In Finland, the country that first commercialised mobile telephony, Sonera is playing down the introduction of its 3G service which it now says will proceed in an evolutionary manner’ and that’s in a market where licenses were allocated free of charge.

The hard-chargers of the mobile Internet, Japans NTT DoCoMo, which has so far spent $16 billion trying to export its domestically successful i-mode technology to the US, The Netherlands, the UK and Hong Kong are in the process of taking write-downs. Lack of strong demand for i-mode outside of Japan, where the service has notched up 35 million subscribers, and a disappointing launch of its version of 3G in Japan, which has attracted just 135,000 subscribers, have made the Japanese giant think again. In October, NTT DoCoMo wrote off $1.2 billion of its investment in the UK’s fifth 3G licensee, Hutchinson 3G, bringing the total write-off in its i-mode and 3G investments since March last year to $12.4 billion.

Capacity is a problem for Europe’s network operators, but an opportunity for investors. Across Europe, operators cellular networks are becoming increasingly choked with voice calls a problem that will sooner or later impact on customer service. There are two strategies to solving this problem deploy 3G or make do with a series of technology gizmos that some think will keep the existing 2G networks ticking over for some time.

Ben Wood, senior analyst at Gartner Dataquest in London, says: “You’ve only got to look at cities like London, Frankfurt and Paris to realise that capacity is a major problem for the operators and you could argue that capacity alone justifies the need for 3G. We think that 3G will happen in every market and believe the industry will take a cautious but committed approach to 3G.”

Vesa Jormakka, partner at Argo Global Capital, says: “Look at the optical space it’s clear that the problems in that industry have been caused by an over supply of capacity. There’s too much capacity. But in wireless we have the opposite problem not enough capacity.” Jormakka says Argo see many deals that aim to address this problem and acknowledges this is an area that they are interested in.

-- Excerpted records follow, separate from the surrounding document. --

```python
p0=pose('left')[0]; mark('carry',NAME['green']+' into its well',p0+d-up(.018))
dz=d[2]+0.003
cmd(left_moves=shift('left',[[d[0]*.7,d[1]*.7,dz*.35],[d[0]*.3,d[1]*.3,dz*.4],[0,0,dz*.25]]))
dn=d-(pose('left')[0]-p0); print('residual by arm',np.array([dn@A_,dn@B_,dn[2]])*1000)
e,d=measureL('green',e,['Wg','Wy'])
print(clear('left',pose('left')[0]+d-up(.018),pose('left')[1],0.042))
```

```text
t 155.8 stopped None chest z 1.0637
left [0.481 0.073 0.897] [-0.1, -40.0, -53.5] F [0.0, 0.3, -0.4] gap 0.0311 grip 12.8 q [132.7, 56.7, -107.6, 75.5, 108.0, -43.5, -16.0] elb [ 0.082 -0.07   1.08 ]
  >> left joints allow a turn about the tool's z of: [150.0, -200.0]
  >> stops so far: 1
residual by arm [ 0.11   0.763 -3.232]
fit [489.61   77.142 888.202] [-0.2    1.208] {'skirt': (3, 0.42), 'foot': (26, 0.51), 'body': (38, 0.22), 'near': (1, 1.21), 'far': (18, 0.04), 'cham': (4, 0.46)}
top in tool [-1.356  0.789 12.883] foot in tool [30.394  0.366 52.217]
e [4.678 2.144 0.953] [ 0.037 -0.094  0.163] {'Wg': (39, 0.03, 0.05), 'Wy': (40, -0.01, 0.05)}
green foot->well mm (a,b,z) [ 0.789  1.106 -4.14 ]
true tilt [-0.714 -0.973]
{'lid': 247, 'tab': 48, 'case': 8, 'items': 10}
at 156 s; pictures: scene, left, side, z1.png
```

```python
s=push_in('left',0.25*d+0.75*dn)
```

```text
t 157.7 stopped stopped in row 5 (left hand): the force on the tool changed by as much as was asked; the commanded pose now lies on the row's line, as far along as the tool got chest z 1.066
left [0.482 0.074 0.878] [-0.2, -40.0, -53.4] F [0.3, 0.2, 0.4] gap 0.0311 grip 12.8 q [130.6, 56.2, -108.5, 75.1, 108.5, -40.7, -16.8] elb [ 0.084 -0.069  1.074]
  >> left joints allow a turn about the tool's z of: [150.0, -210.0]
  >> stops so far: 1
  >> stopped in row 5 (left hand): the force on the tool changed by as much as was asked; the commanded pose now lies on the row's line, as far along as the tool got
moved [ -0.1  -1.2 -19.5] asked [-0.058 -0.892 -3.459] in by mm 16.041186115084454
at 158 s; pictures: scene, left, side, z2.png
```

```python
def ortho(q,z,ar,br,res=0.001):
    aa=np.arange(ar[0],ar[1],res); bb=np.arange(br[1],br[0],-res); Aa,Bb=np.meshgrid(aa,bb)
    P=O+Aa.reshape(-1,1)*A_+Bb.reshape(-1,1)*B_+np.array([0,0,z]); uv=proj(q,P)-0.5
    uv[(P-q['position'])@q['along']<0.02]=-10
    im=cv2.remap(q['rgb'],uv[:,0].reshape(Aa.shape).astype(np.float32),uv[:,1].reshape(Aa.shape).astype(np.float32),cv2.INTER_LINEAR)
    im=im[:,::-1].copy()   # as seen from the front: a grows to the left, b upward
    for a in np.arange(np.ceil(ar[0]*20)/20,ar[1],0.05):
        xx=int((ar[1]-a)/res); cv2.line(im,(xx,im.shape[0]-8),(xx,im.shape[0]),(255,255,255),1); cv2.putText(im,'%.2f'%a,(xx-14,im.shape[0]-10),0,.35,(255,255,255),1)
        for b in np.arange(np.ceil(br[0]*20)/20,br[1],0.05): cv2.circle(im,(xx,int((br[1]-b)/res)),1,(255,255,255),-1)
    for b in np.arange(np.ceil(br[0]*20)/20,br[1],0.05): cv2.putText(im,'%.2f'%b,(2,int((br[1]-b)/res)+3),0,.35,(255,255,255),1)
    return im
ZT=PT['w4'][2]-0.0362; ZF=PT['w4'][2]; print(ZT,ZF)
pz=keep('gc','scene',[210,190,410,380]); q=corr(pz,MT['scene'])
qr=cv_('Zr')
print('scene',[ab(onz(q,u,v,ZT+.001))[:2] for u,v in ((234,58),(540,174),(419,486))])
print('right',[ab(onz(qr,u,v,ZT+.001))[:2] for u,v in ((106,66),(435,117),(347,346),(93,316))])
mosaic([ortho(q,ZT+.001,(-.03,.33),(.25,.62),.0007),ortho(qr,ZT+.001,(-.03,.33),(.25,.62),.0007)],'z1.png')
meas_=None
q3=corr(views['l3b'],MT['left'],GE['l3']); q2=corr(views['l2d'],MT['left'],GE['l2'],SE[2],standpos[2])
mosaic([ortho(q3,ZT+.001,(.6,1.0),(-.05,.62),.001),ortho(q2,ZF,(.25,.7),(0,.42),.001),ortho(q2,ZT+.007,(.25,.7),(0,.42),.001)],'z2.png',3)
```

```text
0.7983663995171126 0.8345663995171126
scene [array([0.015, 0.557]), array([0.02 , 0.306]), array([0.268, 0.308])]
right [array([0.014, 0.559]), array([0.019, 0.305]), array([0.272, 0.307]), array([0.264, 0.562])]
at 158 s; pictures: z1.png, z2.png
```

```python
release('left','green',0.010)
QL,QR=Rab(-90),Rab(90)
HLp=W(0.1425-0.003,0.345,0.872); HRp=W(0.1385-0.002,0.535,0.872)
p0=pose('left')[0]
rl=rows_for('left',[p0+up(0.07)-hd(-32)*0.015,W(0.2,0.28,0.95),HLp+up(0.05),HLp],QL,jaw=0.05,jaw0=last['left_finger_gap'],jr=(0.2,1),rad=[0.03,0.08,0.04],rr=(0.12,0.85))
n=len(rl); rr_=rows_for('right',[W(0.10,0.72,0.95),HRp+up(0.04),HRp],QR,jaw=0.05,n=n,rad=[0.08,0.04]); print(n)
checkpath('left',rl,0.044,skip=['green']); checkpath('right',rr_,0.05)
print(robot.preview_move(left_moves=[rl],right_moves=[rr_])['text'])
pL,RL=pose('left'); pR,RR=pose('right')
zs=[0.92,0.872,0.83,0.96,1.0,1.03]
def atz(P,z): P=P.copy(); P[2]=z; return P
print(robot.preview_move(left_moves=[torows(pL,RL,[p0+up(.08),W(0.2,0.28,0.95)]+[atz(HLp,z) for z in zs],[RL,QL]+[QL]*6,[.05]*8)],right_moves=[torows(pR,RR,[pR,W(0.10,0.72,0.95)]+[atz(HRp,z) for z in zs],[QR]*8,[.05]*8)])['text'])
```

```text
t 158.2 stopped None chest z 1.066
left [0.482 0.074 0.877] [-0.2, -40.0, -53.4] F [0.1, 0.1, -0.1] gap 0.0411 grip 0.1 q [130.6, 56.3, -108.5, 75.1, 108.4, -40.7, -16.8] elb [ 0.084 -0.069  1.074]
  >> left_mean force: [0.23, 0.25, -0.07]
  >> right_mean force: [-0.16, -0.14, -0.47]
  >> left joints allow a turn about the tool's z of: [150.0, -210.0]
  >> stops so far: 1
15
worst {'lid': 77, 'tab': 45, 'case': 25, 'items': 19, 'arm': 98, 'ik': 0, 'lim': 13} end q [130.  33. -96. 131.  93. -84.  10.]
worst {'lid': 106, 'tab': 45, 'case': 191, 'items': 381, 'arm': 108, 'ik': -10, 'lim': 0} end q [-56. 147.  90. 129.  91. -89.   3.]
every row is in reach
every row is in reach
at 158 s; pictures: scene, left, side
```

But while agreeing that capacity is a problem, Stephen Pentland, partner and wireless guru at Spectrum Strategy Consulting, is less sure that the answer lies with 3G “We think that the existing 2G spectrum allocation still has a long way to go. Picocells, like those supplied by IPAccess use a GSM handset as a starting point to achieve low cost and can be deployed where you need them, up to a limit. There’s also a lot of effort going into capacity enhancement techniques like soft sectoring. Then you’ve got EDGE which is a modulation upgrade to GSM, although this does require new handsets, and also initiatives like half-rate voice. All these will increase capacity in an evolutionary manner and will take GSM a long way.”